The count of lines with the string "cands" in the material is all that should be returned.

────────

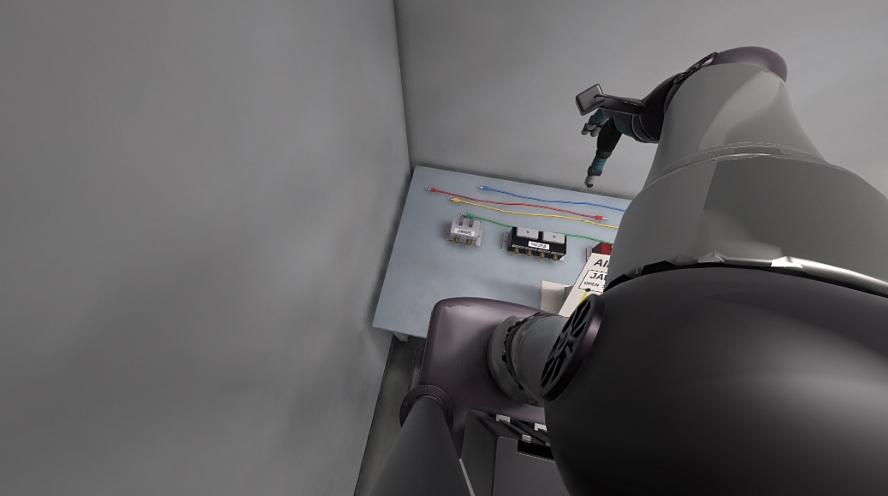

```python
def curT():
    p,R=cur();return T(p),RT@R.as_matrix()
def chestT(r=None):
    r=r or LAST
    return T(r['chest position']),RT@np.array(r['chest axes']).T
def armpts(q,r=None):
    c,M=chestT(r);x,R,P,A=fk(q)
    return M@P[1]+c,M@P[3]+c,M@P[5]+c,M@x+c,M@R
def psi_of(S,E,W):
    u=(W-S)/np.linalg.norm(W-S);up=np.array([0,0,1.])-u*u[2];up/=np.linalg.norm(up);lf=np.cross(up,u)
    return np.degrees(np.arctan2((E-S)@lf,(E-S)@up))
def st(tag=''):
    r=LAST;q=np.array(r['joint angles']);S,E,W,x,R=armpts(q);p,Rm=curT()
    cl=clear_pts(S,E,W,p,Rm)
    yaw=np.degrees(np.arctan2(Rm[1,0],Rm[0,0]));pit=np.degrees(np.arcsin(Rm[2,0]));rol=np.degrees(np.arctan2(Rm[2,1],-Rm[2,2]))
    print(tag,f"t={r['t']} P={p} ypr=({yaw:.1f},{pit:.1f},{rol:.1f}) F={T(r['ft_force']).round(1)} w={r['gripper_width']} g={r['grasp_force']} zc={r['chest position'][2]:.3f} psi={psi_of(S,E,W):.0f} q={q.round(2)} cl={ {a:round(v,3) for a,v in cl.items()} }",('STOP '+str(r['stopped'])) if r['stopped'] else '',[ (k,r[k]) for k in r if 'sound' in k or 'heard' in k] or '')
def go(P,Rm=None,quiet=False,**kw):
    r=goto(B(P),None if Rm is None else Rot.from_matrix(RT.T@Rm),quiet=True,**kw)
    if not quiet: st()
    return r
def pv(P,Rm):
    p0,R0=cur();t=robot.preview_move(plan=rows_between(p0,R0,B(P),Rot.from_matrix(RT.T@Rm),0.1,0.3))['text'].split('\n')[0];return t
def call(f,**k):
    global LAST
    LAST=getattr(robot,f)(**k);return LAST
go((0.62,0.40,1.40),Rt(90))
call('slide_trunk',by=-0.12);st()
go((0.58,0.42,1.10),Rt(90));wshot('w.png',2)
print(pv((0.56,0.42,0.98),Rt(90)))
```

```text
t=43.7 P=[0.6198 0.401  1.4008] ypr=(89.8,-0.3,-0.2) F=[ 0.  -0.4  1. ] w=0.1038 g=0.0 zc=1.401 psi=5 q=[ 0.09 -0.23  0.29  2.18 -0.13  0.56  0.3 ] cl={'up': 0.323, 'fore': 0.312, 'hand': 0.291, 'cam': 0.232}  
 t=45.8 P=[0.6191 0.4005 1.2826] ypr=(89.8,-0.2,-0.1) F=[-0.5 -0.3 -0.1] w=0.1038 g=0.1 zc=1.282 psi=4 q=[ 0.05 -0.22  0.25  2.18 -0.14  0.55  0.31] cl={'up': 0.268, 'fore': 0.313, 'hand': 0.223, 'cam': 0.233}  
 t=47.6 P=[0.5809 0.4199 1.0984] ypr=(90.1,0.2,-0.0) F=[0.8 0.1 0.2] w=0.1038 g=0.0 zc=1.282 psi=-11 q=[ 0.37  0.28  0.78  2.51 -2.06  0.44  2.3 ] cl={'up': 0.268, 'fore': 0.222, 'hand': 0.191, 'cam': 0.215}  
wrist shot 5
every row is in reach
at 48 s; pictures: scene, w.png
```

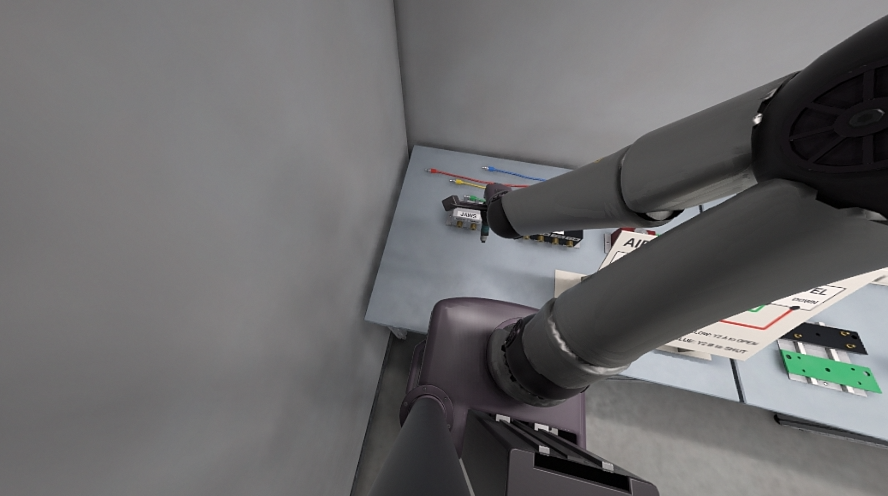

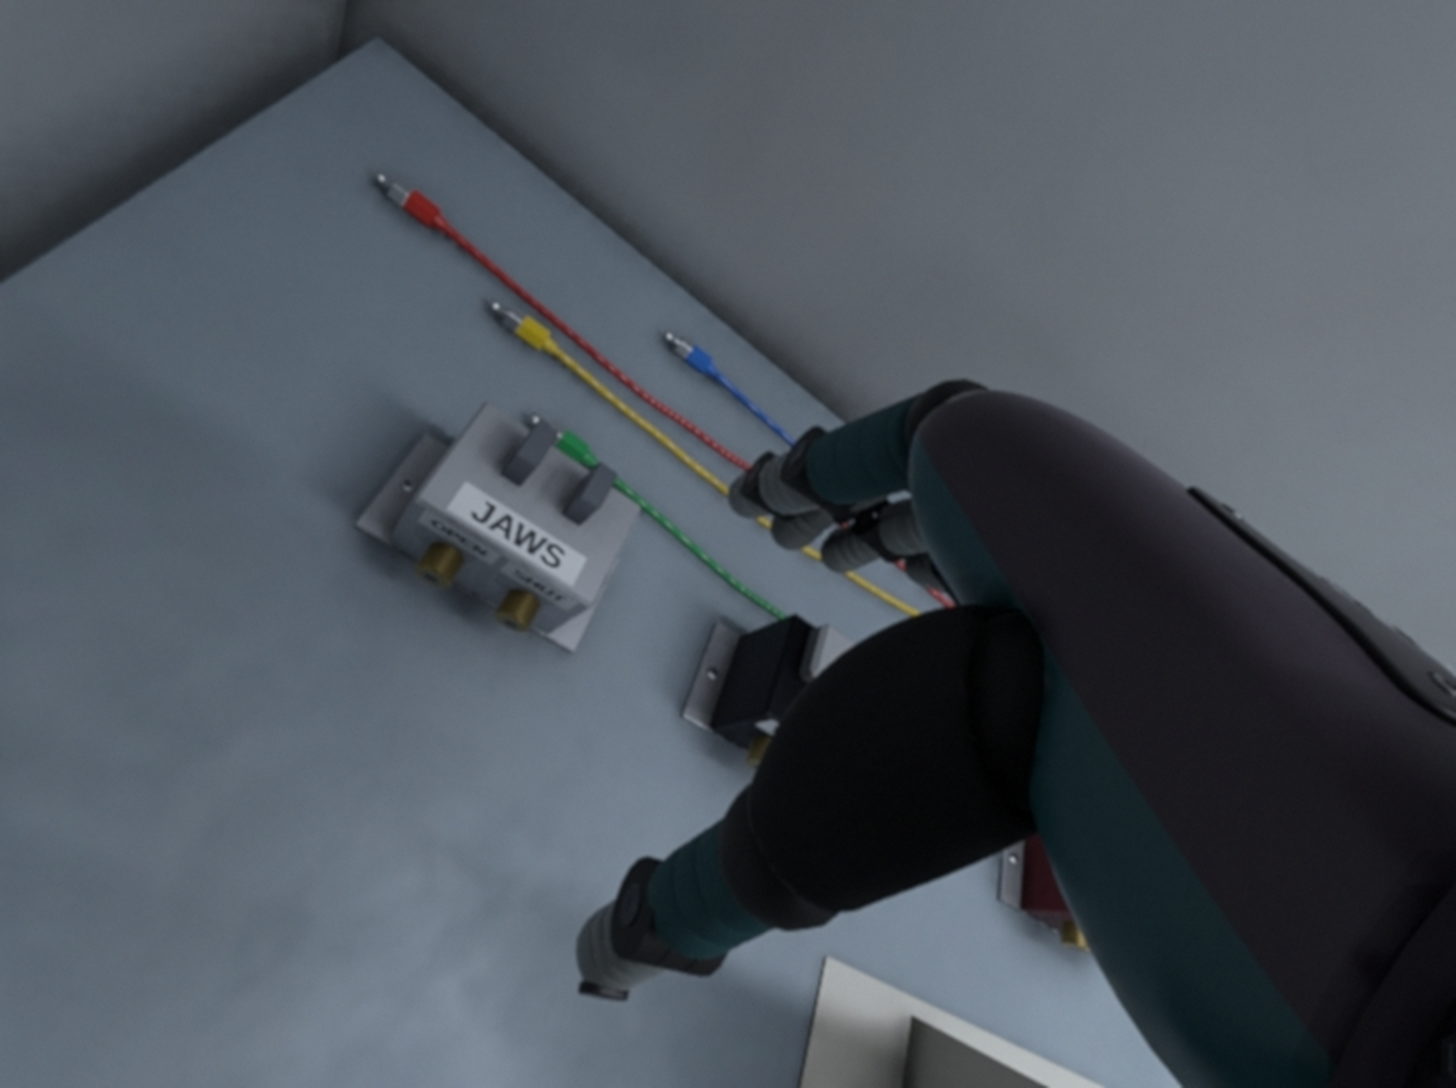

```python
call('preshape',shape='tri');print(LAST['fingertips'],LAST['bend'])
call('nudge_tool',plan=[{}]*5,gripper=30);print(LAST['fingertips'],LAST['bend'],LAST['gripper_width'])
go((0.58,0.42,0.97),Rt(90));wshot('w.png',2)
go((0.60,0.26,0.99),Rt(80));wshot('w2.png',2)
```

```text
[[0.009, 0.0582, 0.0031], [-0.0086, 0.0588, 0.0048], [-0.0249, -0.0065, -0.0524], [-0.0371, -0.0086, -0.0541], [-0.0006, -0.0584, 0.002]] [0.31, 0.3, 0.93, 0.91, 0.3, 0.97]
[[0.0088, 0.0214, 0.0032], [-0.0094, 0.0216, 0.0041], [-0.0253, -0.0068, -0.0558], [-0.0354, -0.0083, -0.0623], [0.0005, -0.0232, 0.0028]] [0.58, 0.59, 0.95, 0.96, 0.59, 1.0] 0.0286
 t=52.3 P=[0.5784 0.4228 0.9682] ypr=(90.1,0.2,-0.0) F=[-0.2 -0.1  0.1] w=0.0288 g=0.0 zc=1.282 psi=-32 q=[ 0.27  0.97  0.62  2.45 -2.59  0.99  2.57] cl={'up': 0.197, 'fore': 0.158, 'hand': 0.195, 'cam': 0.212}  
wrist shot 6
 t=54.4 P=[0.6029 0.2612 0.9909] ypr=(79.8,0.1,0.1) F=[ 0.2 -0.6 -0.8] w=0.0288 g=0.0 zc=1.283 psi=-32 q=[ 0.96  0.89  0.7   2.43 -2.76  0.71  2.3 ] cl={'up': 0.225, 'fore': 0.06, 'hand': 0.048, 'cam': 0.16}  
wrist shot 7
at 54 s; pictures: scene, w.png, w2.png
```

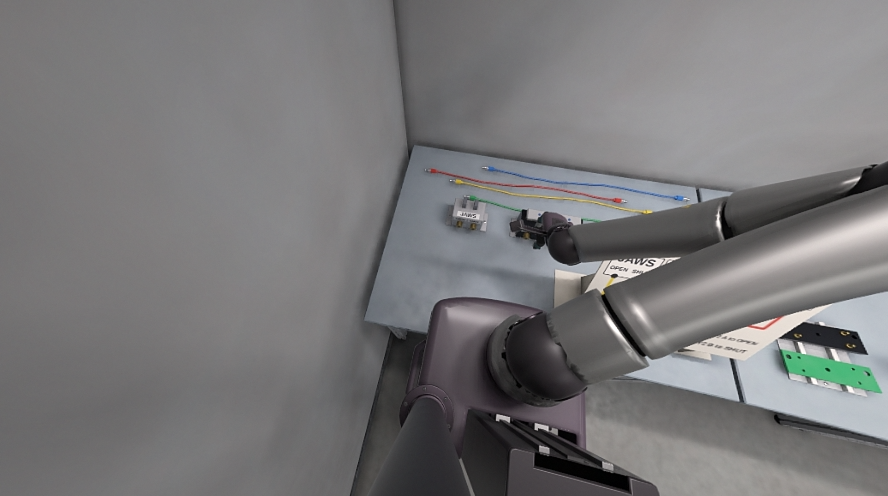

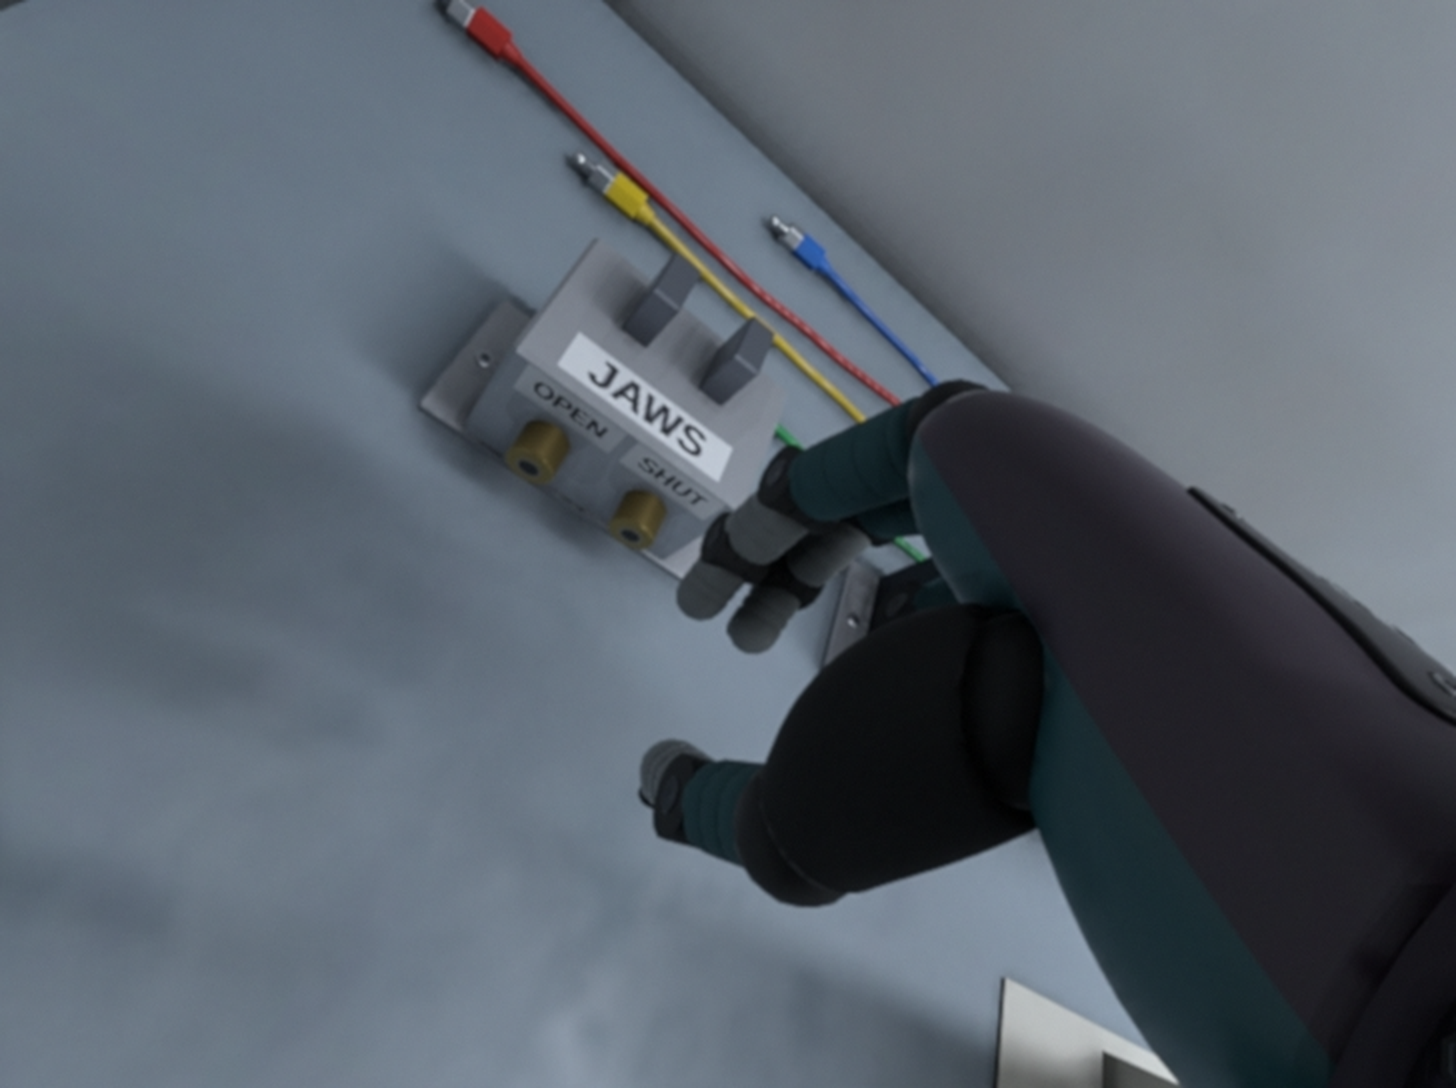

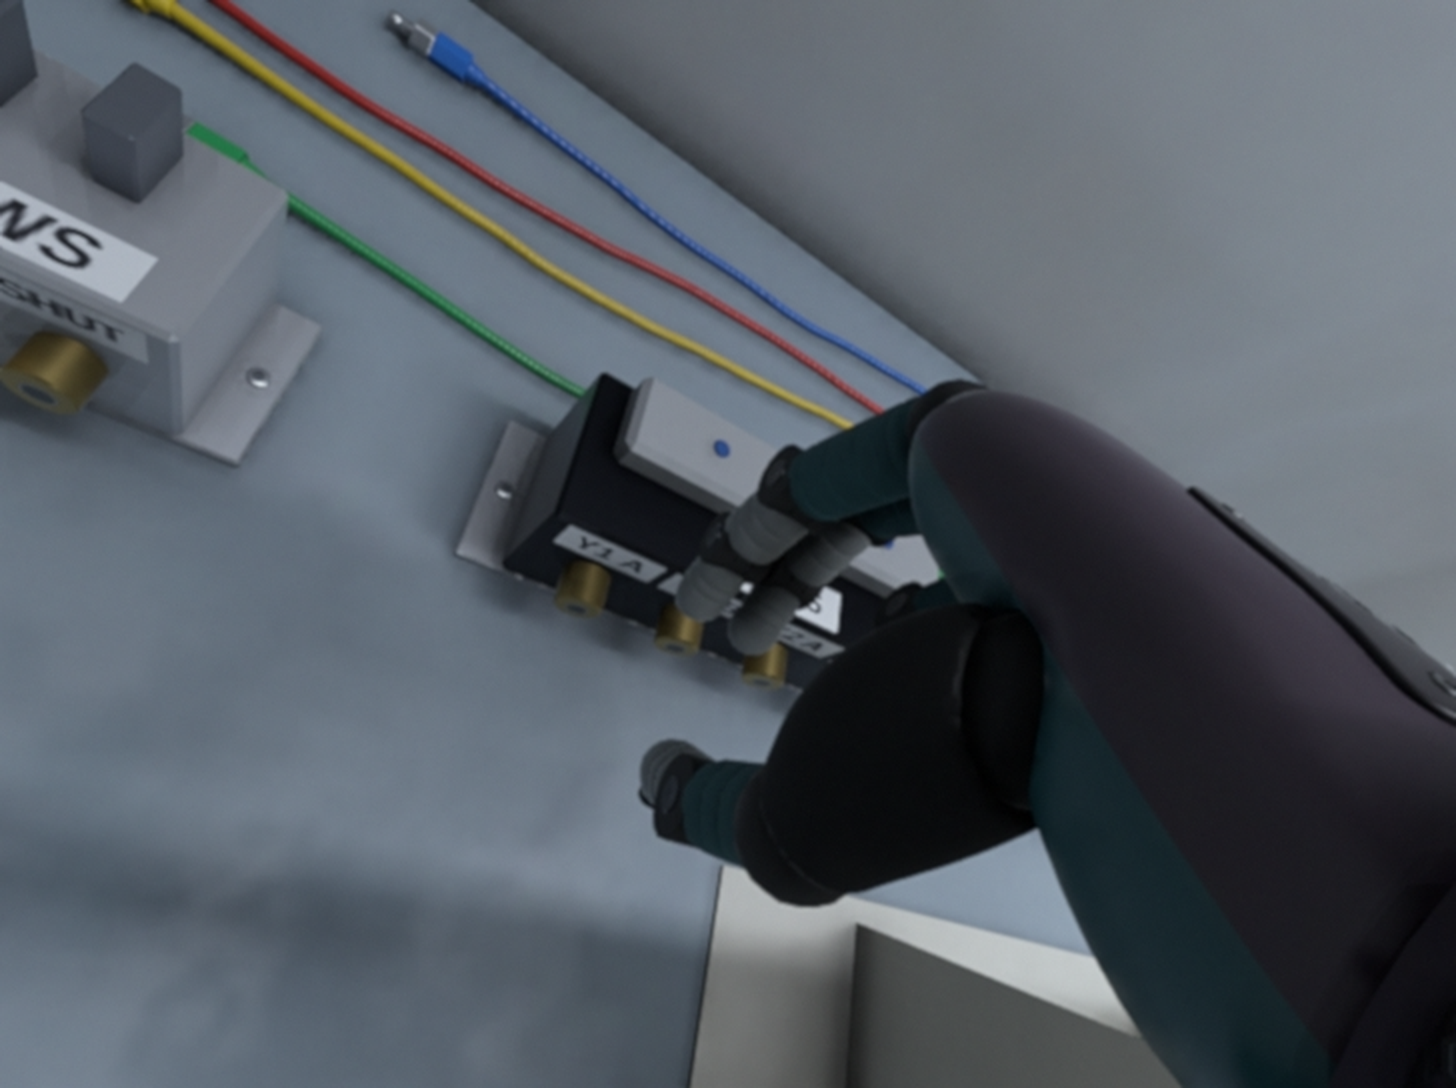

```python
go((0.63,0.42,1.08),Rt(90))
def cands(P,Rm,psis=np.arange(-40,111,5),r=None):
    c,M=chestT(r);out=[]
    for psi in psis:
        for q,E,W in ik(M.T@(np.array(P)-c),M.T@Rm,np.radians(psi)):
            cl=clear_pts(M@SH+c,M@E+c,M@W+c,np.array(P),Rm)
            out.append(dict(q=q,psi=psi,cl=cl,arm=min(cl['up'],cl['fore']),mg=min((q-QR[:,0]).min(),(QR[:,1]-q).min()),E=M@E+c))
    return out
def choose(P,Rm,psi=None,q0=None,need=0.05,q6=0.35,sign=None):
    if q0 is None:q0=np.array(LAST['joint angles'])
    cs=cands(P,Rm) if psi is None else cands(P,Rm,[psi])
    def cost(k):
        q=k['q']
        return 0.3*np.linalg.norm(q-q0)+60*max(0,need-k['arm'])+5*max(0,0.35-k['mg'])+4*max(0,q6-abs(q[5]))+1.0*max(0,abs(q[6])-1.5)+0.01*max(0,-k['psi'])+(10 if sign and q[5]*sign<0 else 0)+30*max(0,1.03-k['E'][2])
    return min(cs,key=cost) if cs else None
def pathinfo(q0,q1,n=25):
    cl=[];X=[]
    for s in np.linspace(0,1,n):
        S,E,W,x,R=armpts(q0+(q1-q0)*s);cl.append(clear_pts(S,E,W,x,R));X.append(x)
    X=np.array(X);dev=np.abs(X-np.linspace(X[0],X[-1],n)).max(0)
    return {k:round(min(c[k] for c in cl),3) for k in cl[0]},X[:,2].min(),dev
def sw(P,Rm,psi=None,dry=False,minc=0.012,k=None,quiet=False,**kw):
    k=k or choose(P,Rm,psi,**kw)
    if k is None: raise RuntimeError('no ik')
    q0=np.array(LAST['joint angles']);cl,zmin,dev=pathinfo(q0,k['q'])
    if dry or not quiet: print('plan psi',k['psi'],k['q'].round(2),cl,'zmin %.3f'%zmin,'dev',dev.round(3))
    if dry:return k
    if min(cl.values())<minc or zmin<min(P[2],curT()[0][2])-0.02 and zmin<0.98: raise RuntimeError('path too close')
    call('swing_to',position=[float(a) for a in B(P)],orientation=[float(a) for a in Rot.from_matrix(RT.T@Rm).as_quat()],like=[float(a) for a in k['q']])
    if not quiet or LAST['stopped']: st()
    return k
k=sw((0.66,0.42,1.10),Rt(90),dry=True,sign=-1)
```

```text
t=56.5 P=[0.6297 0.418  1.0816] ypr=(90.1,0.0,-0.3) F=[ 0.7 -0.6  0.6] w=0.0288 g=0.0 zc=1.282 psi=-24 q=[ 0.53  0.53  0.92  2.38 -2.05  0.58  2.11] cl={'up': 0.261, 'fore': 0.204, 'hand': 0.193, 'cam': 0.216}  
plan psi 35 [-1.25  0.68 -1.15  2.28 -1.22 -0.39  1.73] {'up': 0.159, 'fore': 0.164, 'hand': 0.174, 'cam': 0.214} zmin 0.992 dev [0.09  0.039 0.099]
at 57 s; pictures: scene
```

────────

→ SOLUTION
2